He cited decisions which refined family rights, such as the May 11, 2021 ruling in the Tan-Andal versus Andal case, where the tribunal said “psychological incapacity is neither a mental incapacity nor a personality disorder that must be proven through expert opinion”.

Likewise on Dec. 7, 2021 the court revisited the the so-called “Iron Curtain Law” and allowed illegitimate children to inherit from blood relatives.

Family Courts have exclusive original jurisdiction to hear and decide on criminal cases where one or more of the accused is below 18 years but not less than nine or where one or more of the victims is a minor at the time of the commission of the offense; petitions for guardianship, custody of children, habeas corpus in relation to the latter; adoption of children and the revocation thereof; complaints for annulment of marriage, declaration of nullity of marriage and those relating to marital status and property relations of husband and wife or those living together under different status and agreements, and petitions for dissolution of conjugal partnership of gains; and petitions for support and/or acknowledgment.
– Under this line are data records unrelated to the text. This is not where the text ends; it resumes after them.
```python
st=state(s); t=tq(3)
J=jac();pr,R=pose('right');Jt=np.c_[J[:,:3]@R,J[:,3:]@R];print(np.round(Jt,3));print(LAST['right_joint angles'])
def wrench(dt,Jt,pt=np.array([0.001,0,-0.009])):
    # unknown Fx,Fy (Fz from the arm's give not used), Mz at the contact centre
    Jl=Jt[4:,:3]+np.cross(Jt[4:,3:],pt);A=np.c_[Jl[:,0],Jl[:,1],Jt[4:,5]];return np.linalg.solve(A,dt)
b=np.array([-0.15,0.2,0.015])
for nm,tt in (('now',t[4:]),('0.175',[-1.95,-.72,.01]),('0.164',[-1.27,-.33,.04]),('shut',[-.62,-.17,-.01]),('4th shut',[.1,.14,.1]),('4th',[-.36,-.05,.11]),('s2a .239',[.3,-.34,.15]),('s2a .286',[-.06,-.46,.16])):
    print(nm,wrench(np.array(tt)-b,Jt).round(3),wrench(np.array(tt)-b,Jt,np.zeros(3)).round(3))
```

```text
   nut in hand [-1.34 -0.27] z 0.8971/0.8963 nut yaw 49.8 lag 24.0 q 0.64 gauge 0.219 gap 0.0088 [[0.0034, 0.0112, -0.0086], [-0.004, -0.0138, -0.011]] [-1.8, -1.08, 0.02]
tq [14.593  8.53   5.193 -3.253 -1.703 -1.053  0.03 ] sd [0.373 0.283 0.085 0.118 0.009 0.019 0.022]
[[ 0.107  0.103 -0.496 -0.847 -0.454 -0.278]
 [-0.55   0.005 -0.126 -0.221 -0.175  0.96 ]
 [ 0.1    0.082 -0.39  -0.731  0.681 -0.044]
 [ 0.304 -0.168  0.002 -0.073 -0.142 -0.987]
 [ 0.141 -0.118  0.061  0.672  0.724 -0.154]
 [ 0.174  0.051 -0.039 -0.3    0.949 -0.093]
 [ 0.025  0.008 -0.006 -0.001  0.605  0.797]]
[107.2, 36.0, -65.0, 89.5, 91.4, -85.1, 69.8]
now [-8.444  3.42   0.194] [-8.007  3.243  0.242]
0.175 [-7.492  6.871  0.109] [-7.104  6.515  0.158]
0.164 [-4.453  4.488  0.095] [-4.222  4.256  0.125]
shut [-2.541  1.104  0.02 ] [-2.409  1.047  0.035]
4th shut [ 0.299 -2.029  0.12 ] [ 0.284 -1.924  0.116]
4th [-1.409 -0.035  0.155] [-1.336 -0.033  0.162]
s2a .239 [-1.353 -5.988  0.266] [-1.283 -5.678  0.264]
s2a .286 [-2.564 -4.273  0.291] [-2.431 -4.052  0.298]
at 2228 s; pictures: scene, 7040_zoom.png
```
Other cases that should be handled by Family Courts are petitions for declaration of status of children as abandoned, dependent or neglected; voluntary or involuntary commitment of children; suspension, termination, or restoration of parental authority; petitions for the constitution of the family home; cases against minors cognizable under the Dangerous Drugs Act; violations of Republic Act No. 7610 (Special Protection of Children Against Child Abuse, Exploitation and Discrimination Act); and domestic violence against women and children.

In cases of violence among immediate family members in the same household, the Family Court may issue a restraining order against the accused or defendant upon a verified application by the complainant or the victim for relief from abuse.

Under the guidance of the Department of Social Welfare and Development, a Social Services and Counseling Division shall be established in each judicial region as the SC shall deem necessary based on the number of juvenile and family cases.

The court, Gesmundo said, has always upheld the best interest of the child consistent with the country’s commitment under the United Nations Convention on the Rights of the Child. (PNA)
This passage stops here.